Ifra waved his hands a little. The woman looked confused, and the boy said softly, “They said the king made it so he can’t talk to anyone.”

“Oh.” She looked as if she’d been struck. “No. I didn’t know. Why?”

“Well,
I
certainly don’t know,” the boy said.

The woman frowned enough that the barest beginning of wrinkles appeared around her mouth. Ifra made the motion of brushing a horse.

“You don’t have anything better to do than brush a horse?” the woman asked him, now lifting an eyebrow.

Ifra shook his head.

She started to walk, and he followed. “Do you want to take him riding, or are you just looking for something to lose yourself in?”

He nodded.

“Lose yourself?” she confirmed. Her voice, in contrast to her rugged appearance, was really rather sweet and soft.

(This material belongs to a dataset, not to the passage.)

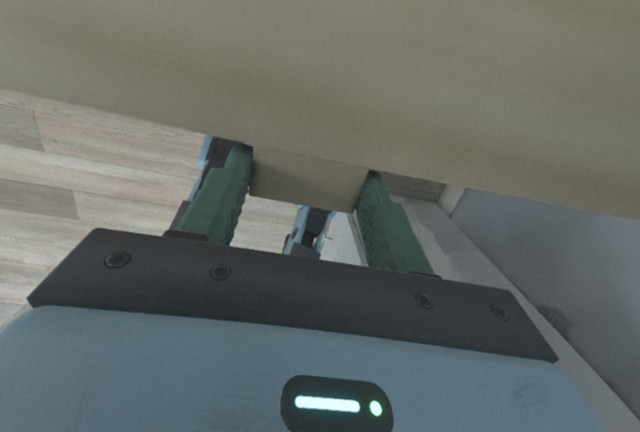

He nodded again. He thought she was being remarkably patient with all this stupid nodding, but she kept looking at him, and she seemed upset. “I don’t understand how the king could forbid you from speaking. What a horrible way to treat another person, I don’t care how much trouble he went to find you.” Rows of stabled horses looked at her rather placidly as she ranted.

Do you know the king?
Ifra wanted to ask. She seemed unusually indignant about it for a woman who worked in the stables. Had Belin—

No sooner had he thought this than he noticed a little carved bear hanging from a leather thong around her neck. He recognized the same bear form Belin had been carving in his work room. He pointed at it, mouthing Belin’s name.

Her fingers flew to cover it. “Oh—yes. He made it for me.”

Tell me more
. He motioned outward from his mouth.

“It’s nothing,” she said, trying to sound curt, but he heard
heartbreak there. “I guess it doesn’t matter if I tell you. Everyone knows the gossip, but it’s long stale now. When I was young, the king, that is to say, Belin and I—well, he loved horses and spent a lot of time here in the stables and we ... Of course his father didn’t approve of the match. And even then—well, Belin’s ambitions came between us.”